You can create a trigger for a Cloud Run destination using Terraform. For details, see Create a trigger using Terraform.

List a trigger

You can confirm the creation of a trigger by listing Eventarc triggers using the Google Cloud CLI or through the Google Cloud console.

Console

  1. In the Google Cloud console, go to the Eventarc Triggers page.

    Go to Triggers

    This page lists your triggers in all locations, and includes details such as names, regions, event providers, destinations, and more.

  2. To filter your triggers:

    1. Click Filter or the Filter triggers field.
    2. In the Properties list, select an option to filter the triggers by.

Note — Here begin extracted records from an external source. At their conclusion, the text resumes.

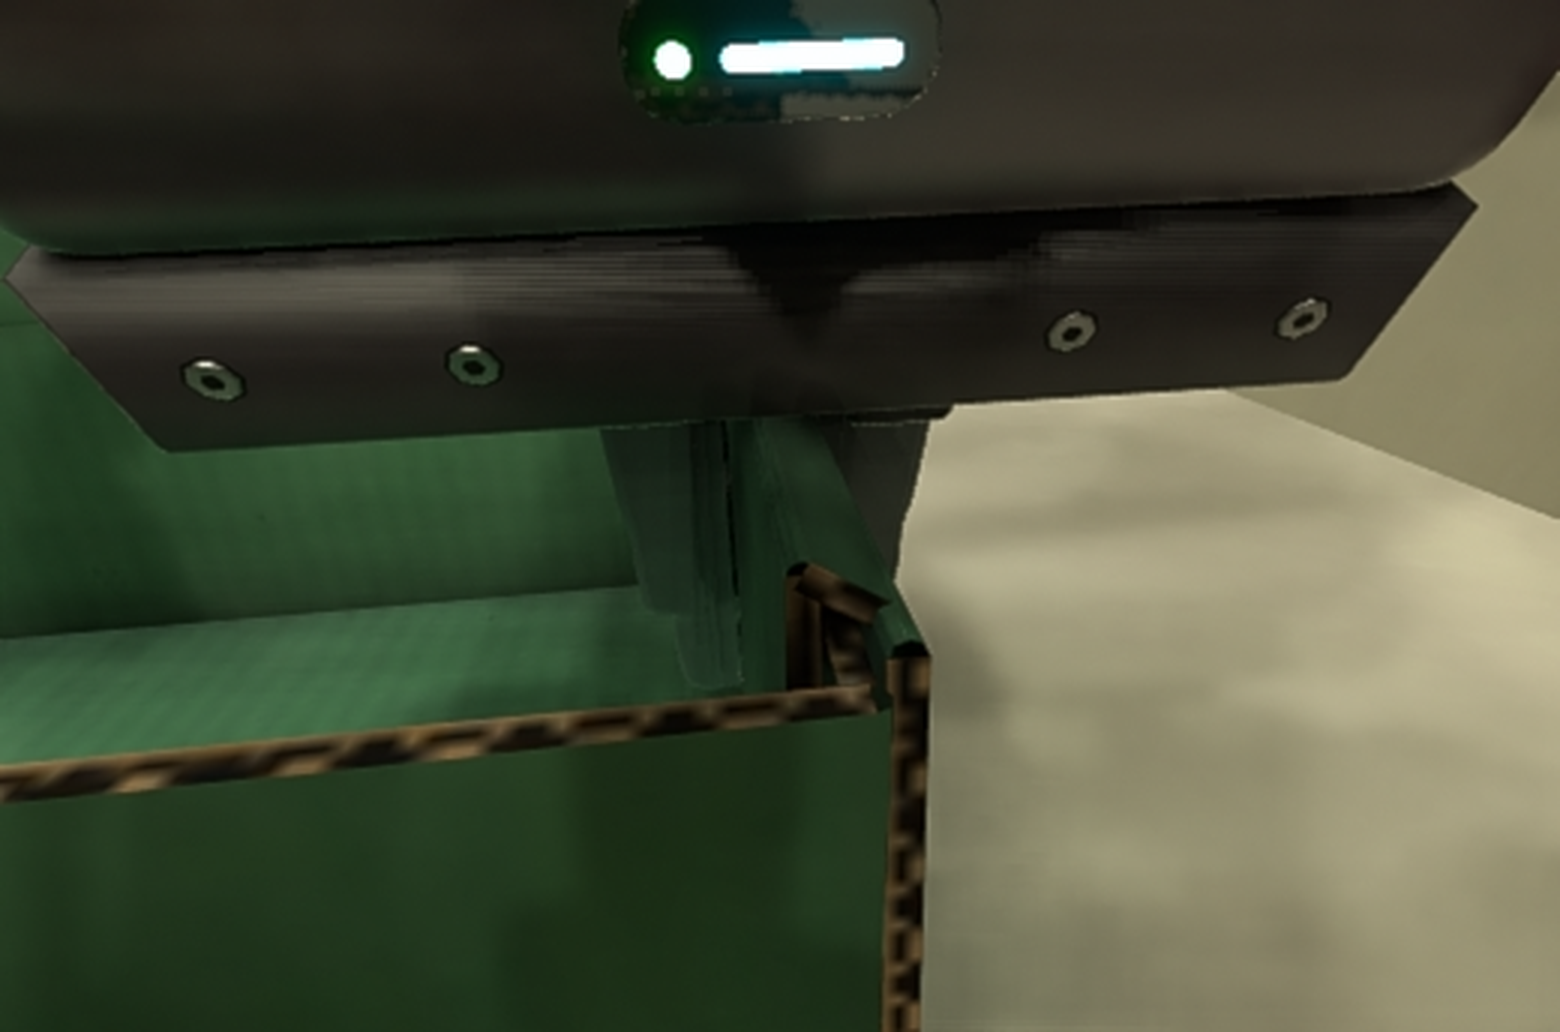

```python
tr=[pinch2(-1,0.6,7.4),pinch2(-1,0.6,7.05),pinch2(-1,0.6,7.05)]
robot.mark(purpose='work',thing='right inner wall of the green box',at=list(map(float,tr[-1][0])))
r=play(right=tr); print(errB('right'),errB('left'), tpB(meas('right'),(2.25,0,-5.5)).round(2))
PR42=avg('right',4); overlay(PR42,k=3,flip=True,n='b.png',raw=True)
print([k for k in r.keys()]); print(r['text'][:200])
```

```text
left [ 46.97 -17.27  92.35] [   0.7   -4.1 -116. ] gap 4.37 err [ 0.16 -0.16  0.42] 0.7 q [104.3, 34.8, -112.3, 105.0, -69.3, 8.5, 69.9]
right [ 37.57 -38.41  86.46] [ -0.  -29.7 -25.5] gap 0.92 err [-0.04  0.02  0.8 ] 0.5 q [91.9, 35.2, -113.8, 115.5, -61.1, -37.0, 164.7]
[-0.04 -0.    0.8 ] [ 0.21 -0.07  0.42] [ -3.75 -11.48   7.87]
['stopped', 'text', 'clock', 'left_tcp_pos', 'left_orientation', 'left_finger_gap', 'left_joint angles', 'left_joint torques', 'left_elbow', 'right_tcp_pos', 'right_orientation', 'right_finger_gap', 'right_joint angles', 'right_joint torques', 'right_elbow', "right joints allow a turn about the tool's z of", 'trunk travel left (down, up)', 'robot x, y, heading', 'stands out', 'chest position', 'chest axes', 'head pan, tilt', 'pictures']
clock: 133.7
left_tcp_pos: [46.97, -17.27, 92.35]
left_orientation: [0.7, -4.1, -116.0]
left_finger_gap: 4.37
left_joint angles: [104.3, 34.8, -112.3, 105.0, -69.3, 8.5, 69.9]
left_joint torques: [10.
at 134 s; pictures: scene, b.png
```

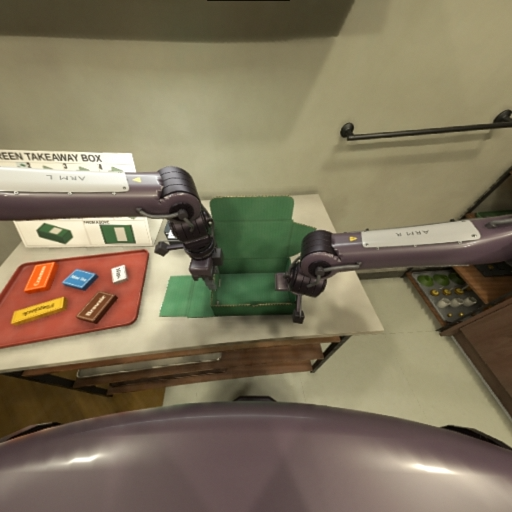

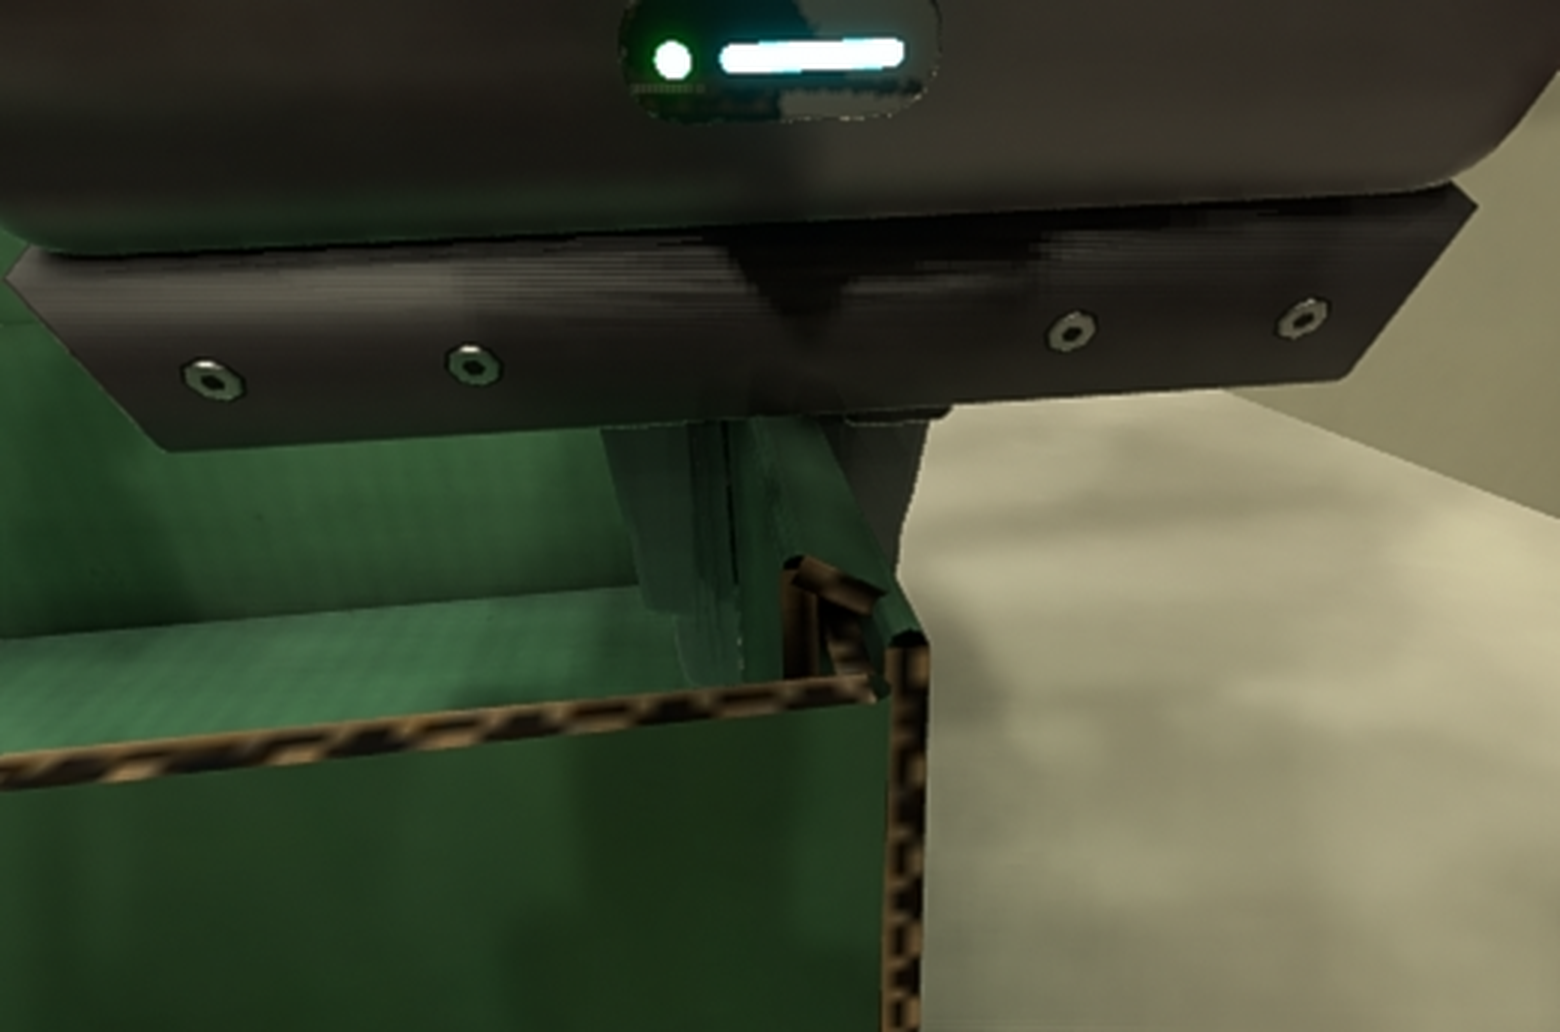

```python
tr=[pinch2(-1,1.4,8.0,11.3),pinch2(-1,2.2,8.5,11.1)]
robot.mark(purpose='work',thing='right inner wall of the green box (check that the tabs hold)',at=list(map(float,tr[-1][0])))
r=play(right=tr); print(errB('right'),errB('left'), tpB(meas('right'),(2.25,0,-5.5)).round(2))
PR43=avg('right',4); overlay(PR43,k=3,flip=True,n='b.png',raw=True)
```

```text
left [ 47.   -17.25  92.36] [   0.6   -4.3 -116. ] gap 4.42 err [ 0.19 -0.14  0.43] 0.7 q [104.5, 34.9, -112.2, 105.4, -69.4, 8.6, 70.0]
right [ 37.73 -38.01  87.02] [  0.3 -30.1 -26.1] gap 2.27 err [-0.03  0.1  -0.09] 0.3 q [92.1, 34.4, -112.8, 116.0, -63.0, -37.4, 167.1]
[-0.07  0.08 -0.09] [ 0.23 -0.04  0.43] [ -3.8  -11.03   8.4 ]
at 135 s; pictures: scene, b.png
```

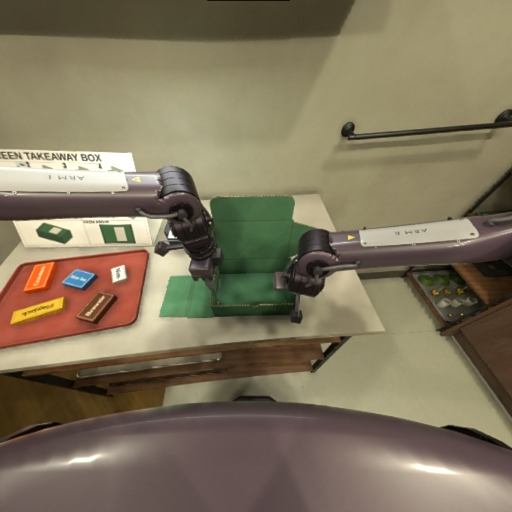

    You can select a single property or use the logical operator OR to add more properties.

  3. To sort your triggers, beside any supported column heading, click Sort.

gcloud

Run the following command to list your triggers:

gcloud eventarc triggers list --location=-

This command lists your triggers in all locations, and includes details such as names, types, destinations, and statuses.